Brewers Association Reports 4% Growth for Small and Independent Brewers
Boulder, Colo. • August 6, 2019—Growth for small and independent craft brewers1 remained steady for the first half of 2019, according to new mid-year metrics released by the Brewers Association (BA)—the not-for-profit trade association dedicated to small and independent American brewers. Production volume for the craft segment increased four percent during the first half of 2019.
“Growth continues to follow a similar pattern we have seen in the past few years, with steady rates in the low-to-mid single digits,” said Bart Watson, chief economist, Brewers Association. “The majority of growth continues to come from microbreweries, taprooms, and brewpubs, whereas the distribution landscape remains more challenging for regional craft brewers.”
As of June 30, there were 7,480 active craft breweries, up from 6,464 during a comparable timeframe last year. An estimated 2,500 to 3,000 breweries are in planning, based on active Alcohol and Tobacco Tax and Trade Bureau (TTB) licenses.
“Overall demand for beers from small and independent brewers continues to increase, but at levels that make it difficult for all breweries to grow simultaneously,” added Watson. “This is a sign of a maturing market that will likely continue in the coming years.”

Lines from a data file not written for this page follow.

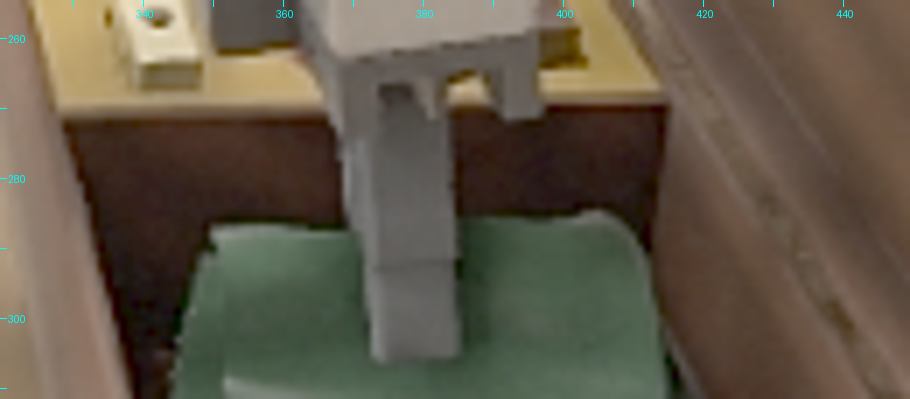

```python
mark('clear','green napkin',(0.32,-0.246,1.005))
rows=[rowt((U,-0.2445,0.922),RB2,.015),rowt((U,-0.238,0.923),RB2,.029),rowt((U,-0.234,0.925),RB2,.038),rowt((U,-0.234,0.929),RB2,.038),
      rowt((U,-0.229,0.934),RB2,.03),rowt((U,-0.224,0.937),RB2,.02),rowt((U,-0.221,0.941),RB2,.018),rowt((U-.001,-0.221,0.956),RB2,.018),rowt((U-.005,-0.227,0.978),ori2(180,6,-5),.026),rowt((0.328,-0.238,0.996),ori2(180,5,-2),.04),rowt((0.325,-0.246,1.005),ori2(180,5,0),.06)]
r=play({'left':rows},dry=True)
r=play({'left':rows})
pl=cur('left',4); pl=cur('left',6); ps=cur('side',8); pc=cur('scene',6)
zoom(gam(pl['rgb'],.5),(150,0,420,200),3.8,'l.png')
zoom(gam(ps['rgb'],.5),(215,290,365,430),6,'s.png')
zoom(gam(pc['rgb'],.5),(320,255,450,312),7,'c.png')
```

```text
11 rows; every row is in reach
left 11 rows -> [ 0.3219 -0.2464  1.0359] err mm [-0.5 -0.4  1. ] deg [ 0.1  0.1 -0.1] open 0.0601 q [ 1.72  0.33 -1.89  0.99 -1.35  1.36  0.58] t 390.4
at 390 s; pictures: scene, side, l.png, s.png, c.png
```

1Craft brewer definition: An American craft brewer is a small and independent brewer. Small: Annual production of 6 million barrels of beer or less (approximately 3 percent of U.S. annual sales). Beer production is attributed to a brewer according to rules of alternating proprietorships. Independent: Less than 25 percent of the craft brewery is owned or controlled (or equivalent economic interest) by a beverage alcohol industry member that is not itself a craft brewer. Brewer: Has a TTB Brewer’s Notice and makes beer.